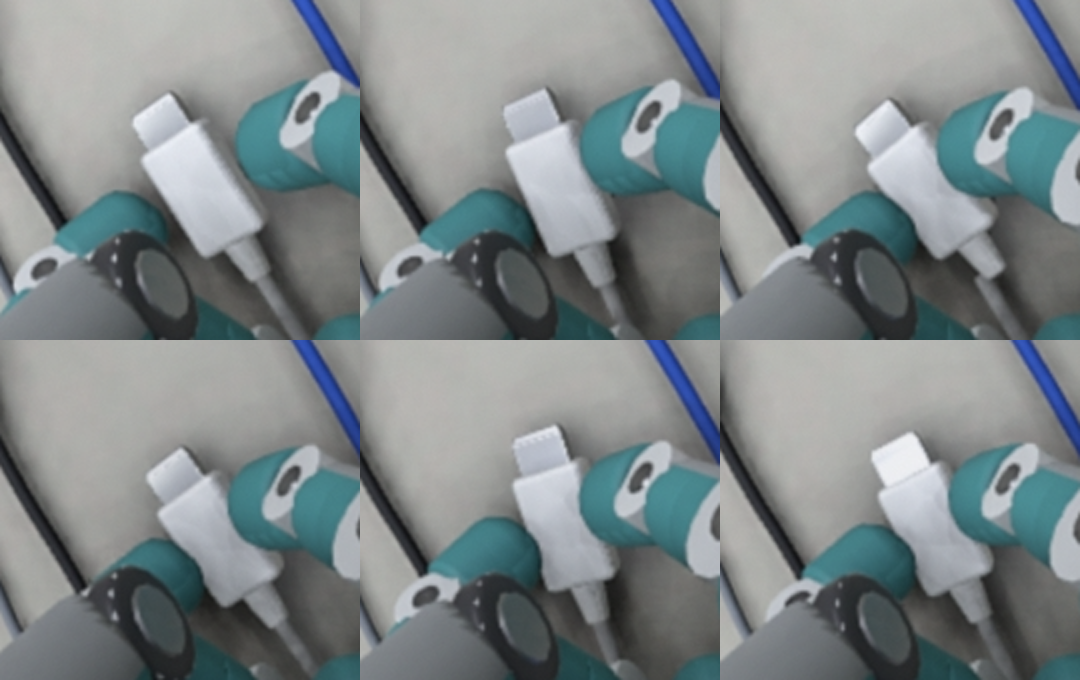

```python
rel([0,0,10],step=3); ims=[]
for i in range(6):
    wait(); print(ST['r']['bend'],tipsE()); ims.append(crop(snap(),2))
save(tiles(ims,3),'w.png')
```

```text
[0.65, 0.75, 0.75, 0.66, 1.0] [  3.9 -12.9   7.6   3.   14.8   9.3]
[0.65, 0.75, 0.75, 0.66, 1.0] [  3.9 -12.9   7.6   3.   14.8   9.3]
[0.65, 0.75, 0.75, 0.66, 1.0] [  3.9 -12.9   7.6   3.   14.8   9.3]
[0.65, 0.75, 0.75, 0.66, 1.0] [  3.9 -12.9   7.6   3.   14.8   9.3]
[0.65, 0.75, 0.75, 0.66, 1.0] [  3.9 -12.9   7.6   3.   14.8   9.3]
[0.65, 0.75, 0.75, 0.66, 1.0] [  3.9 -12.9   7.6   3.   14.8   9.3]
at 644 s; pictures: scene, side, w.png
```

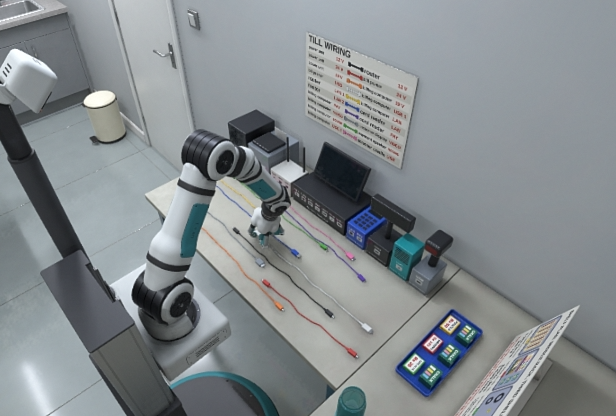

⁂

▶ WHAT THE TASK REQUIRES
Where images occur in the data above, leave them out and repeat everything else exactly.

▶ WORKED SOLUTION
```python
rel([0,0,10],step=3); ims=[]
for i in range(6):
    wait(); print(ST['r']['bend'],tipsE()); ims.append(crop(snap(),2))
save(tiles(ims,3),'w.png')
```

```text
[0.65, 0.75, 0.75, 0.66, 1.0] [  3.9 -12.9   7.6   3.   14.8   9.3]
[0.65, 0.75, 0.75, 0.66, 1.0] [  3.9 -12.9   7.6   3.   14.8   9.3]
[0.65, 0.75, 0.75, 0.66, 1.0] [  3.9 -12.9   7.6   3.   14.8   9.3]
[0.65, 0.75, 0.75, 0.66, 1.0] [  3.9 -12.9   7.6   3.   14.8   9.3]
[0.65, 0.75, 0.75, 0.66, 1.0] [  3.9 -12.9   7.6   3.   14.8   9.3]
[0.65, 0.75, 0.75, 0.66, 1.0] [  3.9 -12.9   7.6   3.   14.8   9.3]
at 644 s; pictures: scene, side, w.png
```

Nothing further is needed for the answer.